Open Reconfiguable Cytometry Analysis is a totally digital data acquisition and analysis system for collecting and processing flow cytometric data from a wide variety of analog (photomultiplier tubes, photodiodes, photoacuostic, and magnetic) and digital (CCDs and photon-counting) sensors. This modular system is currently running several of our custom instruments and is portable across a variety of computer platforms.

Special Features

The custom instruments in the resource have the ability to capture several types of unique information about cells and particles, including subsecond kinetics, full emission spectra, fluorescence lifetime, magnetic properties, and individual molecule analysis.

Available Resources

All of the commercial instruments in the User Facility are available to internal users and external collaborators, currently on a no-cost basis.
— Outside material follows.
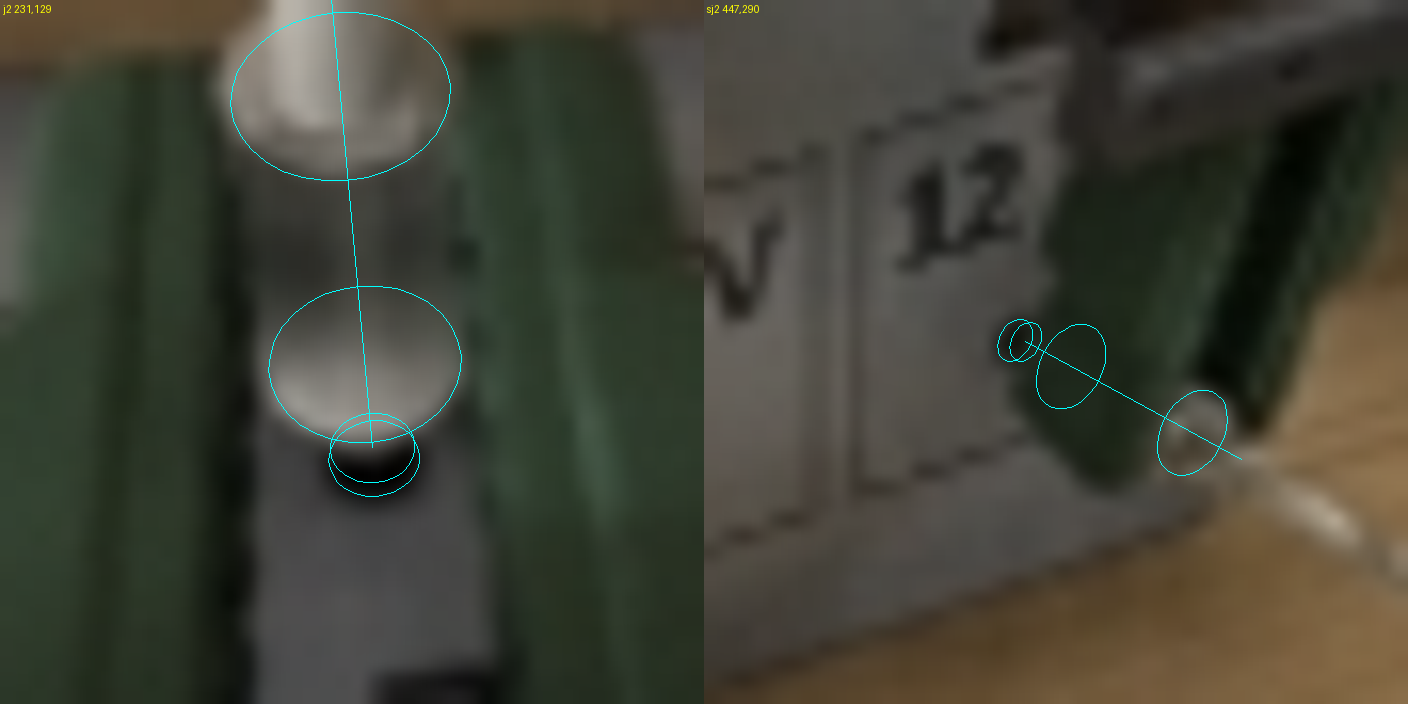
The custom resource's instruments are generally available for use on collaborative projects, and >200 man-years of experience and expertise in flow cytometry instrument development and applications are available for collaboration and consultation.

Training Opportunities and Workshops

The resource, in collaboration with Verity Software House, sponsors an annual course in flow cytometry, featuring a distinguished international faculty and intensive hands-on laboratory training. In addition, the resource's personnel provide a traveling course entitled "Build Your Own Flow Cytometer," which teaches the basics of flow cytometry in an interactive, hands-on mode. The resource's personnel also participate as instructors in several other flow cytometry courses.

Publications

1. Goddard, G., Martin, J. C., Graves, S. W., and Kaduchak, G., Ultrasonic particle-concentration for sheathless focusing of particles for analysis in a flow cytometer. Cytometry 69A:66–74, 2006.

2. Ferris, M. M., Yoshida, T. M., Marrone, B. L., and Keller, R. A., Fingerprinting of single viral genomes. Analytical Biochemistry 337:278–288, 2005.

3. King, J. B., Gross, J., Lovly, C. M., Rohrs, H., Piwnica-Worms, H., and Townsend, R. R., Accurate Mass-Driven Analysis for the Characterization of Protein Phosphorylation. Study of the Human Chk2 Protein Kinase. Anal. Chem 78 (7), 2171–2181, 2006

4. Graves, S. W., Woods, T. A., Kim, H., and Nolan, J. P., Direct fluorescent staining and analysis of proteins on microspheres using CBQCA. Cytometry 65A:50–58, 2005.

5. Yan, X. M., Zhong, W. W., Tang, A. J., Schielke, E. G., Hang, W., and Nolan, J. P., Multiplexed flow cytometric immunoassay for influenza virus detection and differentiation. Analytical Chemistry 77:7673–7678, 2005.